Selbstversuch am Matterhorn
19. September 2007
Nach einer Nacht in der Hörnlihütte bricht Christoph Zürcher zusammen mit hundert anderen Alpinisten morgens um halb vier auf zur Besteigung des Matterhorns. Fünfhundert Menschen sind bei diesem Unterfangen seit 1865 schon gestorben. Doch Christoph Zürcher kehrt zum Glück lebendig zurück und schreibt eine Reportage: Ernstfall am Matterhorn, erschienen in der Sonntagszeitung vom 9. September 2007.
Eigentlich ist das schon alles. Sinnlos, eine Zusammenfassung zu schreiben. Doch der Text ist ein Vergnügen. Der Rhythmus sitzt, die Spannung hält, die Schnitte sind hart, die Effekte drastisch. Hier ein kleines Beispiel:
“Ich klammere mich an den Felsen. Meine Kraft schwindet. Schnell. Handlungsbedarf ist offensichtlich. Den linken oder den rechten Fuss bewegen? Die rechte oder die linke Hand? Aber wohin?! Rauf? Runter?
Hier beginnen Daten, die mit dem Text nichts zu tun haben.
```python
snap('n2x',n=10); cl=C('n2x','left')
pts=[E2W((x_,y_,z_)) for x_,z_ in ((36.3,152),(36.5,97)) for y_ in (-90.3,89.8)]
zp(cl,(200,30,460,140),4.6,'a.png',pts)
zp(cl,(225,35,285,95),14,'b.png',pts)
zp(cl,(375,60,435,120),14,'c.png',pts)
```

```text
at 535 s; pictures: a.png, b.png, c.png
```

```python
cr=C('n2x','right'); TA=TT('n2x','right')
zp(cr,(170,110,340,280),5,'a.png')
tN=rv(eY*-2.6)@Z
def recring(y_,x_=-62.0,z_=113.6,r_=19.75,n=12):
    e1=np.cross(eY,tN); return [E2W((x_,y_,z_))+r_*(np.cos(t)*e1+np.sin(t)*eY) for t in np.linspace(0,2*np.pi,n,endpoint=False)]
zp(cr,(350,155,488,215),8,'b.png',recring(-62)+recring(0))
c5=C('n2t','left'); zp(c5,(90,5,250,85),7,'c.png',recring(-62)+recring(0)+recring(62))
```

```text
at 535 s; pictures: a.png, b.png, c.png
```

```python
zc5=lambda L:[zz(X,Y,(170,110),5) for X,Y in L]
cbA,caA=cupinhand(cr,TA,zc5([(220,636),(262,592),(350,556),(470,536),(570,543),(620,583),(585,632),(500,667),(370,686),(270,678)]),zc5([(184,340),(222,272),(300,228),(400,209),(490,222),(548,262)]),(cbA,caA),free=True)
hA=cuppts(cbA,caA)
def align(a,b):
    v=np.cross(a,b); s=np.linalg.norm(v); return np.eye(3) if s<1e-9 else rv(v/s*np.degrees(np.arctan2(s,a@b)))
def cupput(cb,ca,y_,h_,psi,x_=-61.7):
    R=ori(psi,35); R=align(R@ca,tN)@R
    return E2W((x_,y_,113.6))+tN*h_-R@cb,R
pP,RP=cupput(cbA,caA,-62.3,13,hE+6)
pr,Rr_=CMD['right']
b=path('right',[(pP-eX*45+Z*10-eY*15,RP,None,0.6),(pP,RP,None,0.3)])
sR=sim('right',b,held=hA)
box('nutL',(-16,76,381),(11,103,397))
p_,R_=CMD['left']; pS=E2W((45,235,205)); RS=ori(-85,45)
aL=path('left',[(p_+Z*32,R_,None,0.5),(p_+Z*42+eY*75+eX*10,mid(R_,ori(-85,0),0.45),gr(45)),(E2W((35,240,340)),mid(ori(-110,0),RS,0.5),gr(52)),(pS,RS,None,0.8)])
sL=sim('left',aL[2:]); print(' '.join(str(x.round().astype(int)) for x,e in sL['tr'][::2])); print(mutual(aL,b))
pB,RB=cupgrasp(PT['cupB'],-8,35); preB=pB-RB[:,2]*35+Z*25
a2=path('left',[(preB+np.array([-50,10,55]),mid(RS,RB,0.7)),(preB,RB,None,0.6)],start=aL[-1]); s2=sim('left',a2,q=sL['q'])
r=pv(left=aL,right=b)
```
Aber vor allem: Wie? Oder ist es nicht doch das Beste, alles so zu lassen, wie es ist? Zumindest bis dieses verdammte Bein nicht mehr so zittert? Das Matterhorn ein Spaziergang?! Ha! Dann rutscht mein Fuss ins Leere.”
Dann sechs lange Abschnitte mit historischen Exkursen bis zur Antwort auf die Frage der Bergsteigerin:
“‘Alles o. k.?’”
Die Antwort kann man sich ausmahlen. Weiter kurvt der Text selbstironisch von Pointe zu Pointe. Nicht jede ist gleich geschmackvoll (”Habe mich selten mit dem Vorschlag einer Frau so einverstanden erklären können” - naja… Die guten seien hier nicht verschenkt - doch es hat einige!).
Schliesslich noch ein Beleg fürs Drastische:
“Wer durch die Ostwand stürzt, schlägt, bis er 1000 Meter weiter unten auf dem Gletscher angekommen ist, ein Dutzend Mal auf. Dabei wird den Unglücklichen nicht nur der Rucksack und der Helm abgerissen, sondern auch die Kleider. Alle. Sogar die Socken. ‘Ganz unten sind sie immer nackt’, sagt Lauber.
In den allermeisten Fällen fehlen den Verunglückten nach einem Sturz aber nicht nur alle Kleider, sondern auch Gliedmassen, [...]“
Insgesamt eine sprachlich und formal hervorragende kleine Reportage, auch wenn man vom Berg (”Die Walliser Alpen um diese Tageszeit, das ist ein Hodler-Gemälde.”), von der Bergsteigerin Bettina (”In der Schweiz gibt es fast 1500 Bergführer. Bergführerinnen gibt es gerade einmal 25.”) vom Hüttenwart Kurt Lauber (”…der Mann, der weiss, was alles schiefgehen kann, richtig schief”) oder gar vom Erzähler eigentlich nicht viel erfährt. L’art pour l’art.